I also have to mention Oppel's two picture books about Peg. Peg and the Whale and Peg and the Yeti are so cute and upbeat and Peg is such an awesome heroine. Every young girl should have these books on her shelf. (And note the illustrations for Peg and the Yeti: Barbara Reid is so cool!)

Sunday, February 13, 2011

Monster Blood Tattoo, Book 1, The Foundling, by D. M. Cornish

Imagine a world where the oceans are vinegar, the wilds are infested with monsters of all shapes and sizes, and chemists are people who develop monster-killing compounds. It's a world that has elements of 18th century Holland and a hint of steampunk and a great deal of adventure potential. Cornish is brilliant at world-building, endlessly inventive in his details and gorgeously evocative with his language. A vinegaroon is a sailor, one who plies the vinegar seas. A lahzar is a person who has had their body surgically altered to give them unusual monster-fighting powers, like the ability to throw electricity. A monster blood tattoo is an image of a monster that you killed, using the monster's blood as ink. That is just . . . wicked.

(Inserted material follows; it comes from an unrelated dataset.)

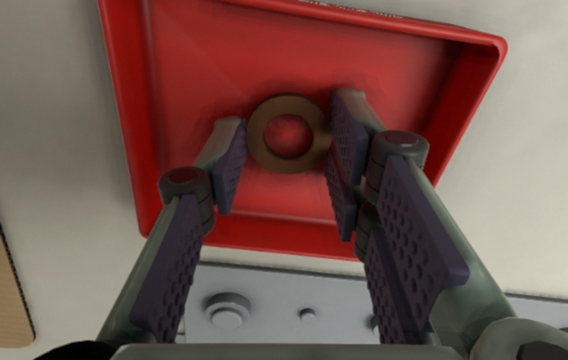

Now into this world throw an orphan boy with a girl's name: Rossamund, the Foundling of the title. He is earnest, bookish and sensitive, but eager to go out into the world and find his place in it. His straightforward plans get derailed, of course, and the rest of the book is one adventure after another as he tries his best to get where he's supposed to go. Some fantasy novels (particularly those written by artists (Cornish began his career as an illustrator)) have characters and plots that are merely an excuse to go wandering around the wonderful fantasy world. Not this one. Rossamund is a compelling protagonist and we are completely invested in his story. The world, rich as it is, unfolds as the necessary backdrop to Rossamund's trials, not as the primary interest of the novel. The supporting characters are all complex and fascinating, and there are mysteries yet to be explained.

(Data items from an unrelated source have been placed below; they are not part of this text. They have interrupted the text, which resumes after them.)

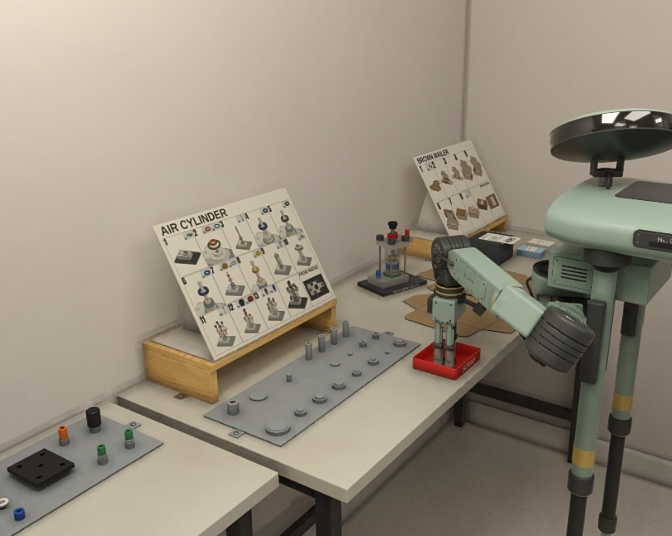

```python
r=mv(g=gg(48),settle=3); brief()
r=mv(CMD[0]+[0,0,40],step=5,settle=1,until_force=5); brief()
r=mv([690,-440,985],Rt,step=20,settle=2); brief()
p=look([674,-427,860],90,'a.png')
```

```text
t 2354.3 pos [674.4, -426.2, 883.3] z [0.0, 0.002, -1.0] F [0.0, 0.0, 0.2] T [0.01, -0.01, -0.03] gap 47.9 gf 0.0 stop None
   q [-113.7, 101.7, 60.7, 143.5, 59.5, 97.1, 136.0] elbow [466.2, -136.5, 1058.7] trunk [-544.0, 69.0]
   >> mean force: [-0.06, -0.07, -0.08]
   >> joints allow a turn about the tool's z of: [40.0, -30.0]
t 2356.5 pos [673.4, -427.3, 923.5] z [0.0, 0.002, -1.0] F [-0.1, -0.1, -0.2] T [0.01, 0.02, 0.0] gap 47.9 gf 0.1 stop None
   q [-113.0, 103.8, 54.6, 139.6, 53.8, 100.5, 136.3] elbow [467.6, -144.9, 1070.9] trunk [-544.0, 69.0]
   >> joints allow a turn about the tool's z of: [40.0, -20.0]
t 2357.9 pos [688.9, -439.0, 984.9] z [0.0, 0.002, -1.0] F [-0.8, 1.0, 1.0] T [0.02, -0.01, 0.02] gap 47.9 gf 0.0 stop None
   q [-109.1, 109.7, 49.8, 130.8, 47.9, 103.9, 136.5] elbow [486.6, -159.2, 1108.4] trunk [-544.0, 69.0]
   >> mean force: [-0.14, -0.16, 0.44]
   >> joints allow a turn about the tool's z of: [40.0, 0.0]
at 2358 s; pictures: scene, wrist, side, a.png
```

Cornish's illustrations are wonderful, conveying a sense of both the characters and the atmosphere.
This is the cover image I found on the web; not the cover of the book I bought, which is dark red-brown with several character portraits. This one is the new North American edition of the series, which, if you look closely, is now called The Foundling's Tale, not Monster Blood Tattoo. I suppose that since librarians and parents are the most likely purchasers of the books, the publishers thought Monster Blood Tattoo might be too off-putting. (If it were 12-year-old boys with the disposable income, there's no question which title is more appealing!)

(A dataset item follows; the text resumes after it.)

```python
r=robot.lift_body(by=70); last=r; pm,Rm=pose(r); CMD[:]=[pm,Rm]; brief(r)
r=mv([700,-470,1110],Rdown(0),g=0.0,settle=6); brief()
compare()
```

I'm trying to think of something comparable to Monster Blood Tattoo, but there really isn't anything else like it. You might enjoy it if you like steampunk, even though it isn't steampunk. It's probably the same reading level and similar adventure-style as the Septimus Heap books. There are horror elements, but I was never biting my nails in anxiety. Although it is a dark world and a dark story, there is a certain humour underlying it all. Cornish might just be doing a little satirizing here and there.

I'm going to call this book a thin-crust wood-oven pizza with spinach, garlic, roasted red peppers, pineapple, and feta. Original, multi-flavoured and quite delicious. (Feel free to substitute your own gourmet pizza combination if you don't like mine. Just don't make it pepperoni green pepper extra mozza.)